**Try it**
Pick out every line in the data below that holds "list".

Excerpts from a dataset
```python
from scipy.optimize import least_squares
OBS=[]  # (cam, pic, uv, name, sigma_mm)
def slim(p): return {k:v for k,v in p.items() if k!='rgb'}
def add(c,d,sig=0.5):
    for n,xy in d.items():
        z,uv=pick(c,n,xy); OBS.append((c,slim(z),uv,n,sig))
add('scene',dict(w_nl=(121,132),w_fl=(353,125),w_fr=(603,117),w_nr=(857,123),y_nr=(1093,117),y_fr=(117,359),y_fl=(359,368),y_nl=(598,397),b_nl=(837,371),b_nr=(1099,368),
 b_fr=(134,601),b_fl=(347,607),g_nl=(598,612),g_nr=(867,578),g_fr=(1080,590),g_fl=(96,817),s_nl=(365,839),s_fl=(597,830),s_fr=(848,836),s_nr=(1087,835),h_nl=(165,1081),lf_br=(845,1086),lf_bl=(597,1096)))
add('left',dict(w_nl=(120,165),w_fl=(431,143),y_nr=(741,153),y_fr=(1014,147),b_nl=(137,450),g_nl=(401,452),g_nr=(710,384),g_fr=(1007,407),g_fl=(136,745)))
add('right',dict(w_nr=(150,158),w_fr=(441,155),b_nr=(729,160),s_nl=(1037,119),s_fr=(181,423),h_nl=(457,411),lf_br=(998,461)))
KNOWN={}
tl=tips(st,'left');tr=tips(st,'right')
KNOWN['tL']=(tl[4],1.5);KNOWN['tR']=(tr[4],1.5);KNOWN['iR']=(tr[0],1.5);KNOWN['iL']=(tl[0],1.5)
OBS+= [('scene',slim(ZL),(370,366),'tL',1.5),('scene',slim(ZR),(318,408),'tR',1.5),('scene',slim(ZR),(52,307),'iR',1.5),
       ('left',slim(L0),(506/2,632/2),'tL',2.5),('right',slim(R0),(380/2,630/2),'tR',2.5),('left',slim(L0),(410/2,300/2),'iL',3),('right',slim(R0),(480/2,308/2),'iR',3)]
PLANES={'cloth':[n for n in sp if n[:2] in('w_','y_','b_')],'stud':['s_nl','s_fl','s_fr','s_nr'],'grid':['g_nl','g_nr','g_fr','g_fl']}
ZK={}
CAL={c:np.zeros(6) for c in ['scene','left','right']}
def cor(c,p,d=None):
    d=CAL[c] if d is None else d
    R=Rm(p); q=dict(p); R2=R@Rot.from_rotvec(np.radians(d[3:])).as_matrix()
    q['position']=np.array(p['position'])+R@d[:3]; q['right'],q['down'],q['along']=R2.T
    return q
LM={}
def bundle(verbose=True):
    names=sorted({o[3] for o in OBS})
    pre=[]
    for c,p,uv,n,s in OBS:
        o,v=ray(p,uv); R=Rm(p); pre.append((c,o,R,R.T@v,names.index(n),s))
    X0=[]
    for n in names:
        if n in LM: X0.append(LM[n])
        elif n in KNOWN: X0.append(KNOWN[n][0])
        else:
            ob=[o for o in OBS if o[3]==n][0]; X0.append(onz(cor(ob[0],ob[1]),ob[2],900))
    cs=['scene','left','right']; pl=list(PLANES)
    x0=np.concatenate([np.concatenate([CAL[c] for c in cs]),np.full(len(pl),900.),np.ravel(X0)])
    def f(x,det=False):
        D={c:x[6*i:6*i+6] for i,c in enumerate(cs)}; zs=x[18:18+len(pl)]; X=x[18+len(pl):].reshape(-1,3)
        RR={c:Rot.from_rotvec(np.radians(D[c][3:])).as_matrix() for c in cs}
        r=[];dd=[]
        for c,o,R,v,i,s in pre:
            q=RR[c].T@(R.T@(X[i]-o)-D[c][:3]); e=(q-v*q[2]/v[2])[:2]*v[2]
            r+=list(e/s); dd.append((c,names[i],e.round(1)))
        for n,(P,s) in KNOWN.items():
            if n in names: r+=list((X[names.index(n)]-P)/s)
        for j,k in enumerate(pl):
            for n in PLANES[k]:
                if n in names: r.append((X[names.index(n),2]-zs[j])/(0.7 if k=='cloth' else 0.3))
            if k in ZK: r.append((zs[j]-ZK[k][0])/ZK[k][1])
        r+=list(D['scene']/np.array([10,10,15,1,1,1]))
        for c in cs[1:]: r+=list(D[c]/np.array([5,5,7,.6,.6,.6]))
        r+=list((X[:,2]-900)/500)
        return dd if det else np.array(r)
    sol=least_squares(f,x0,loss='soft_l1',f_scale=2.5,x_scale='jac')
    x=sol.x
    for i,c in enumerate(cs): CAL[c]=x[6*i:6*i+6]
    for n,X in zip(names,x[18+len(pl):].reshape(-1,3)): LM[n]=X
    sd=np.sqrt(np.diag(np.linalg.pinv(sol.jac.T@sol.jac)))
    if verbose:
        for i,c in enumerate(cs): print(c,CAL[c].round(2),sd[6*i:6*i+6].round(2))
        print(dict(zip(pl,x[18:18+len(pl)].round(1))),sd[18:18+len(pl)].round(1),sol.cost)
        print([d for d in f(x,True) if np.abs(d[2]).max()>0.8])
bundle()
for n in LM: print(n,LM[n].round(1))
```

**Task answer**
    cs=['scene','left','right']; pl=list(PLANES)
            r+=list(e/s); dd.append((c,names[i],e.round(1)))
            if n in names: r+=list((X[names.index(n)]-P)/s)
        r+=list(D['scene']/np.array([10,10,15,1,1,1]))
        for c in cs[1:]: r+=list(D[c]/np.array([5,5,7,.6,.6,.6]))
        r+=list((X[:,2]-900)/500)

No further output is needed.